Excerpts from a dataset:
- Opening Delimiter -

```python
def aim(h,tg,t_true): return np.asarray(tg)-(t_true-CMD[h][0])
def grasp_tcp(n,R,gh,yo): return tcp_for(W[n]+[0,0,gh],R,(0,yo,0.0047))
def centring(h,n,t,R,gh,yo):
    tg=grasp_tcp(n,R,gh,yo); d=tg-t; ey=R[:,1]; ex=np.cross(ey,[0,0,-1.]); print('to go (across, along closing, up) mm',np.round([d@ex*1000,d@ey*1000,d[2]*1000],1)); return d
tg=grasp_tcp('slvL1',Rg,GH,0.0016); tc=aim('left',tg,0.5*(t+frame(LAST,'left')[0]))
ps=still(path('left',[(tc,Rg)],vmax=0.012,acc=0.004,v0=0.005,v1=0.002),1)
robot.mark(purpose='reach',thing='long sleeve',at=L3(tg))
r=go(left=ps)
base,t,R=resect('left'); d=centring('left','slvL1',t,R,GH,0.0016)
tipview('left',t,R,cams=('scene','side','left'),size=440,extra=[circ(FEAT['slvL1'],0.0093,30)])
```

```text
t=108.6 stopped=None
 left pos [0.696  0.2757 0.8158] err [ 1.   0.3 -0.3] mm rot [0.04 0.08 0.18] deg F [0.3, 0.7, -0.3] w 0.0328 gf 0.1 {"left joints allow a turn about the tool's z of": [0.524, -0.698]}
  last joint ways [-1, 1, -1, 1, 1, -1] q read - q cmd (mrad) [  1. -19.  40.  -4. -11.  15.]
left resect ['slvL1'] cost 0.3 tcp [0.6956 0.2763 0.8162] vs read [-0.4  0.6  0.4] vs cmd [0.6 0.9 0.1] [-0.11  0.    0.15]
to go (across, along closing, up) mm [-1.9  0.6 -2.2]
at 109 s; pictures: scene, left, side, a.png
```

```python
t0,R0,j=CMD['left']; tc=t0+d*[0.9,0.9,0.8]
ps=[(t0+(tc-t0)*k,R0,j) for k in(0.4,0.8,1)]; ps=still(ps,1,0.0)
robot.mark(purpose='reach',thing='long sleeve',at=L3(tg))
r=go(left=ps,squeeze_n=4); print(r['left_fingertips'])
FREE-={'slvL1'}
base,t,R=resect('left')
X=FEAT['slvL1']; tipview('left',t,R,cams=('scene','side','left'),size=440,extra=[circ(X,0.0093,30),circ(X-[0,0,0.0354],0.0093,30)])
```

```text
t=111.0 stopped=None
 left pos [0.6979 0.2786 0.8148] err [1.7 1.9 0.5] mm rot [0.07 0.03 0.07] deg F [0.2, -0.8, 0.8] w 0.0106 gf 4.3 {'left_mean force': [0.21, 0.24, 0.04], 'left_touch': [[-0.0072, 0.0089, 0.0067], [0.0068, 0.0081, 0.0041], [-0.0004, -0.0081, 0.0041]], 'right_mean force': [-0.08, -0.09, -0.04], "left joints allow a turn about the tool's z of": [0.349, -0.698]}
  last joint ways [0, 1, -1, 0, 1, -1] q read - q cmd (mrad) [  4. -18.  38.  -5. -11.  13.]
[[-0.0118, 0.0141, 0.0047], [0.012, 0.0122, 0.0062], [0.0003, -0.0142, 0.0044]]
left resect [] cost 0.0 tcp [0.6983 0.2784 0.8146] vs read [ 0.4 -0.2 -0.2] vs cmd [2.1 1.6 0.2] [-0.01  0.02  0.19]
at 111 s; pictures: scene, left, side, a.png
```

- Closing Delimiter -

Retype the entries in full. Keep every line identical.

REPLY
```python
def aim(h,tg,t_true): return np.asarray(tg)-(t_true-CMD[h][0])
def grasp_tcp(n,R,gh,yo): return tcp_for(W[n]+[0,0,gh],R,(0,yo,0.0047))
def centring(h,n,t,R,gh,yo):
    tg=grasp_tcp(n,R,gh,yo); d=tg-t; ey=R[:,1]; ex=np.cross(ey,[0,0,-1.]); print('to go (across, along closing, up) mm',np.round([d@ex*1000,d@ey*1000,d[2]*1000],1)); return d
tg=grasp_tcp('slvL1',Rg,GH,0.0016); tc=aim('left',tg,0.5*(t+frame(LAST,'left')[0]))
ps=still(path('left',[(tc,Rg)],vmax=0.012,acc=0.004,v0=0.005,v1=0.002),1)
robot.mark(purpose='reach',thing='long sleeve',at=L3(tg))
r=go(left=ps)
base,t,R=resect('left'); d=centring('left','slvL1',t,R,GH,0.0016)
tipview('left',t,R,cams=('scene','side','left'),size=440,extra=[circ(FEAT['slvL1'],0.0093,30)])
```

```text
t=108.6 stopped=None
 left pos [0.696  0.2757 0.8158] err [ 1.   0.3 -0.3] mm rot [0.04 0.08 0.18] deg F [0.3, 0.7, -0.3] w 0.0328 gf 0.1 {"left joints allow a turn about the tool's z of": [0.524, -0.698]}
  last joint ways [-1, 1, -1, 1, 1, -1] q read - q cmd (mrad) [  1. -19.  40.  -4. -11.  15.]
left resect ['slvL1'] cost 0.3 tcp [0.6956 0.2763 0.8162] vs read [-0.4  0.6  0.4] vs cmd [0.6 0.9 0.1] [-0.11  0.    0.15]
to go (across, along closing, up) mm [-1.9  0.6 -2.2]
at 109 s; pictures: scene, left, side, a.png
```

```python
t0,R0,j=CMD['left']; tc=t0+d*[0.9,0.9,0.8]
ps=[(t0+(tc-t0)*k,R0,j) for k in(0.4,0.8,1)]; ps=still(ps,1,0.0)
robot.mark(purpose='reach',thing='long sleeve',at=L3(tg))
r=go(left=ps,squeeze_n=4); print(r['left_fingertips'])
FREE-={'slvL1'}
base,t,R=resect('left')
X=FEAT['slvL1']; tipview('left',t,R,cams=('scene','side','left'),size=440,extra=[circ(X,0.0093,30),circ(X-[0,0,0.0354],0.0093,30)])
```

```text
t=111.0 stopped=None
 left pos [0.6979 0.2786 0.8148] err [1.7 1.9 0.5] mm rot [0.07 0.03 0.07] deg F [0.2, -0.8, 0.8] w 0.0106 gf 4.3 {'left_mean force': [0.21, 0.24, 0.04], 'left_touch': [[-0.0072, 0.0089, 0.0067], [0.0068, 0.0081, 0.0041], [-0.0004, -0.0081, 0.0041]], 'right_mean force': [-0.08, -0.09, -0.04], "left joints allow a turn about the tool's z of": [0.349, -0.698]}
  last joint ways [0, 1, -1, 0, 1, -1] q read - q cmd (mrad) [  4. -18.  38.  -5. -11.  13.]
[[-0.0118, 0.0141, 0.0047], [0.012, 0.0122, 0.0062], [0.0003, -0.0142, 0.0044]]
left resect [] cost 0.0 tcp [0.6983 0.2784 0.8146] vs read [ 0.4 -0.2 -0.2] vs cmd [2.1 1.6 0.2] [-0.01  0.02  0.19]
at 111 s; pictures: scene, left, side, a.png
```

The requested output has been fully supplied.